In Vitro–Deranged Intestinal Immune Response to Gliadin in Type 1 Diabetes Free

We studied 17 type 1 diabetic patients who were on a gluten-containing diet (13 males, 4 females, median age 13 years, range 8–16); 50 age-matched individuals served as control subjects. The diagnoses in the control subjects were iron deficiency anemia, failure to thrive, gastroesophageal reflux, short stature, and recurrent abdominal pain. All patients and control subjects were negative for anti-endomysial and anti-human tissue transglutaminase antibodies.

Jejunal biopsies were obtained with a Watson biopsy device or a gastroscope. Each biopsy specimen was sliced into two parts. One part was fixed in 10% formalin, embedded in paraffin wax, cut into 5-μm thick sections, and stained with hematoxylin-eosin. The other part was immediately embedded in an optimal cutting temperature compound (BioOptica) and stored at −80°C. For immunohistochemistry, biopsy specimens were sectioned into 4-μm slices, which were fixed in acetone for 10 min. After a 20-min preincubation with normal rabbit serum (1:200, Dako), sections were incubated for 1 h with anti-CD3 (1:200; Dako), anti-CD25 (1:20; Dako), anti-TCRγδ (1:80; Thema), anti–HLA-DR (1:100; Dako), anti-CD54 (1:200; Dako), or anti-CD80 B7-1 (BB1) (Pharmingen) monoclonal antibodies and then exposed to rabbit anti-mouse immunoglobulin for 30 min. Monoclonal antibodies were diluted in Tris, pH 7.4; all incubations were carried out at room temperature in a humidity chamber. As a negative control, mouse IgG1 (1:100 Dako) was used instead of a primary antibody. After washing with Tris, pH 7.4, the sections were layered with monoclonal mouse PAP (peroxidase antiperoxidase) (Dako) or monoclonal mouse APAAP (alkaline phosphatase antialkaline phosphatase) (Dako) for 30 min. We used 2-amino-9-ethyl-carbazole (Sigma) or New Fuchsin for the peroxidase and alkaline phosphatase reactions, respectively. Sections were counterstained with Mayer’s hematoxylin and mounted with Aquamount (BDH Laboratory Supplies, Poole, U.K.). Costaining experiments were set up to detect activated T-cells. Cryosections were fixed in acetone and preincubated with a mixture of goat and swine normal serum (1:100; Dako). The sections were first incubated with mouse monoclonal antibody anti-CD25 (1:25; Dako) and rabbit polyclonal antibody anti-CD3 (1:100; Dako) and then with a mixture of swine anti-rabbit IgG conjugated to fluorescence in situ hybridization (1:30; Dako) and goat anti-mouse IgG conjugated to Texas Red (1:100; Molecular Probes). Finally, the sections were mounted in glycerol/PBS (1:10). The immunofluorescence of the three colors was observed with an Axioscope2 microscope (C. Zeiss) linked to an analysis image system (Siemens).

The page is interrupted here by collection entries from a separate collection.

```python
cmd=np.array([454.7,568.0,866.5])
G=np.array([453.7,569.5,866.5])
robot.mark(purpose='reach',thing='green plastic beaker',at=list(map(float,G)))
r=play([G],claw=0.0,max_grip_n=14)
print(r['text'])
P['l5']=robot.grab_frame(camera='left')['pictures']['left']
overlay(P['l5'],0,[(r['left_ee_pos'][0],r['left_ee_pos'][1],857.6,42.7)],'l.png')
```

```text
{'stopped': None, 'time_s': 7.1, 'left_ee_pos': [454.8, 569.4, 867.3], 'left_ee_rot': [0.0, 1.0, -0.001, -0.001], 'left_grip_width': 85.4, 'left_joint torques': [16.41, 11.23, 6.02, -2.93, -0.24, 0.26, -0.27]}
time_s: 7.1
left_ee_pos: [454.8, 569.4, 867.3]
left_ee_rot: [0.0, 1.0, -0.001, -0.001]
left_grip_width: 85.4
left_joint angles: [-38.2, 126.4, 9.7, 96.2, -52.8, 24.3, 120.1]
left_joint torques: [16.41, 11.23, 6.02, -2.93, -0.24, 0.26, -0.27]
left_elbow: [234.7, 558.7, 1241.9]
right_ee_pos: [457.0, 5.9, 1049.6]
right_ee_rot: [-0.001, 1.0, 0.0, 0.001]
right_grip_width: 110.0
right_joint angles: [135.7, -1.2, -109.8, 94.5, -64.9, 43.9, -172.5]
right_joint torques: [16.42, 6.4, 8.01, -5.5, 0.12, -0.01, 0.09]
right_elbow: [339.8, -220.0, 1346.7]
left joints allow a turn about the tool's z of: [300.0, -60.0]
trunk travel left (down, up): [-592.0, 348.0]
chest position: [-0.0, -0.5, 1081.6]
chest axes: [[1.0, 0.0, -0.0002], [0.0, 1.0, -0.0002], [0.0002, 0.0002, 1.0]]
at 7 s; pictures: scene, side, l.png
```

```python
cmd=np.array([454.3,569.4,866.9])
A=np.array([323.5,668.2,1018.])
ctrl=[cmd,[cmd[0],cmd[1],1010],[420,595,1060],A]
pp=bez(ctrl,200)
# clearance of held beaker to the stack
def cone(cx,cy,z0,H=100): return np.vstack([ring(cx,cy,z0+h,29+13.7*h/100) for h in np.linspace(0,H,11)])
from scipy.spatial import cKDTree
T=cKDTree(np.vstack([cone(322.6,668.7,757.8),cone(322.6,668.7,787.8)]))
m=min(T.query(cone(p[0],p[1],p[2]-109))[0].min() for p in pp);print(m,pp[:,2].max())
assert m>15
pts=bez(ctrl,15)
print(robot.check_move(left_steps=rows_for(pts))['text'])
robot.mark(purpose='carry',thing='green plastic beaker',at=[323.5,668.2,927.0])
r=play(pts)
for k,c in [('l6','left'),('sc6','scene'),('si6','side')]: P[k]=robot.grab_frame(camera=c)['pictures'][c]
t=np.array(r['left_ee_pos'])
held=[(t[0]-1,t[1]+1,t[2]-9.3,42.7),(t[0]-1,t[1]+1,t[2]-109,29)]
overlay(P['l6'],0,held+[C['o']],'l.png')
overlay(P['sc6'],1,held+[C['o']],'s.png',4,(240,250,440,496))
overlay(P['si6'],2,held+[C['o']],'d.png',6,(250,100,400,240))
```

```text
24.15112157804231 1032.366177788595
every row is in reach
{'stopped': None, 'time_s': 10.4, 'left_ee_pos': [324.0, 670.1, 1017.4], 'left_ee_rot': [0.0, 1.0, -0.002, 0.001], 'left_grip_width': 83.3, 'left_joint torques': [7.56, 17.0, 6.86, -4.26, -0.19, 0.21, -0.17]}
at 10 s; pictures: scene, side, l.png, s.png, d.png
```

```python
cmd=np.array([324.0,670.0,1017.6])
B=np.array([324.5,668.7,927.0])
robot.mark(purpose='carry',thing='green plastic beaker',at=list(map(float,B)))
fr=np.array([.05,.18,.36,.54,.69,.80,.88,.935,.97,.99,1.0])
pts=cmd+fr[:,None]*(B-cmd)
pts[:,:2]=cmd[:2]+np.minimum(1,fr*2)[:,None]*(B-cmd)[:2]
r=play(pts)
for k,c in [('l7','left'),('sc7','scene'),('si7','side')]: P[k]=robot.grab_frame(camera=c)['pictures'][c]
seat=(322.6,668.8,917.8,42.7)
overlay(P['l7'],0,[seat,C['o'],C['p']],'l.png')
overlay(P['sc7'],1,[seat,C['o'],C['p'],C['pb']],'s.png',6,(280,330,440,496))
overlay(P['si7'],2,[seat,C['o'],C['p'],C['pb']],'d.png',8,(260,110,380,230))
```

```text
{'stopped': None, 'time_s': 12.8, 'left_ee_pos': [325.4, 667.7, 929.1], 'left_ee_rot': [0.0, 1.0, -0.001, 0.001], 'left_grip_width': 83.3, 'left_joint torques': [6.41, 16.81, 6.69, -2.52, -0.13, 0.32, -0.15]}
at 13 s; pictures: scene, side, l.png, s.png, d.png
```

Additional biopsy fragments were obtained from 12 type 1 diabetic patients and 8 control subjects for organ culture studies. The fragments were placed on a stainless steel mesh positioned over the central well of an organ culture dish with the villous surface of the specimens uppermost. They were cultured for 24 h with medium alone, with the peptic-tryptic digest of gliadin from wheat bread (1 mg/ml), obtained as reported elsewhere (16), or with the peptic-tryptic digest of ovalbumin (1 mg/ml). The specimens were harvested, snap frozen in isopenthane, cooled in liquid nitrogen, and prepared for cryosectioning as described for immunohistochemistry.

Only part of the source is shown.